Pat Robertson, the founder of the Christian Broadcast Network in 1961, died this week at age 93. He expanded CBN over the years to more than 170 countries and territories and has broadcast in dozens of languages. As host of CBN’s “The 700 Club” for an amazing 55 years from 1966 to 2001, he interviewed multiple world leaders and covered significant events. Robertson became a leading figure in conservative politics as evangelical Christians became more politically engaged. Robertsons’s enterprises included Regent University, the American Center for Law and Justice, which defends the First Amendment rights of religious people; and Operation Blessing, an international humanitarian organization.
He ran for the Republican nomination in 1988, losing to H.W. Bush, but the grass-roots Christian religious movement his campaign helped create became a powerful force in conservative politics in the early 1990s as the Christian Coalition. I remember well supporting Robertson in this election, not only because he espoused Christian morality but also because he, Yale Law-trained, was the most articulate/intelligent candidate on Constitutional/secular issues as well.

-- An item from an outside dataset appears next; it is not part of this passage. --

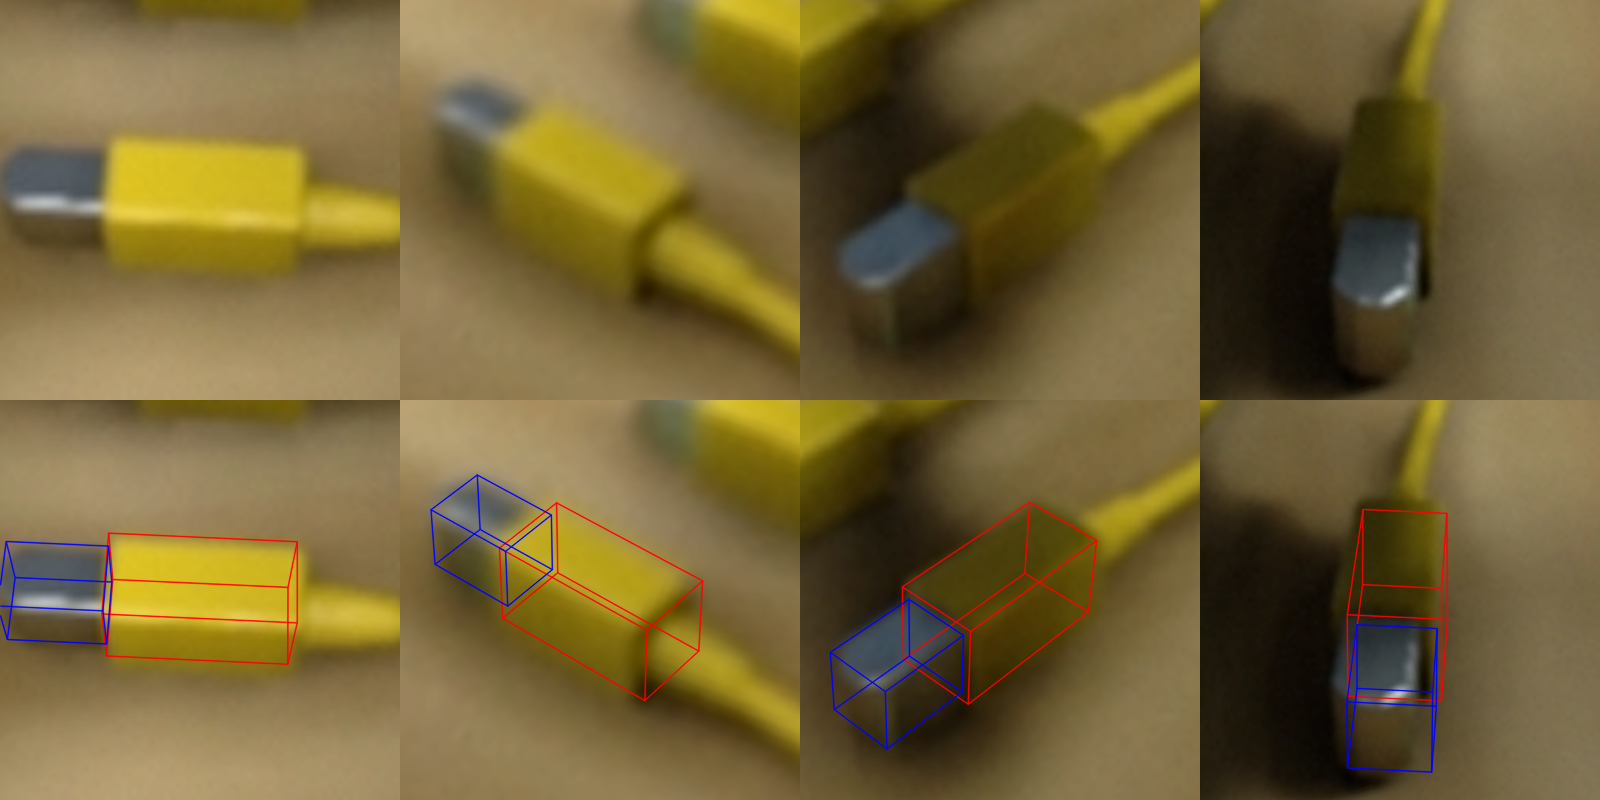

I watched “The 700 Club” for many years, beginning in the 1980s, before moving away from cable that carried his show. I have not watched his show in many years but when I watched I always admired Pat Robertson for using his great influence to consistently support Christian moral principles, even when it exposed him to criticism, and he continued to do so up until his death. He could go far afield sometimes such as when he had a “Word of Knowledge” about someone in Missouri getting his back healed or other types of healing to nonspecific persons. I often wondered why, if God was performing a miraculous healing, He would not give the specific name and address to verify the healing was actually of God. However, we all have theological blind spots to one degree or another and I am not to judge the servant of another. He was generally on the right side of the Biblical and political questions of the day and courageous in his defense of Biblical morals. He will be greatly missed.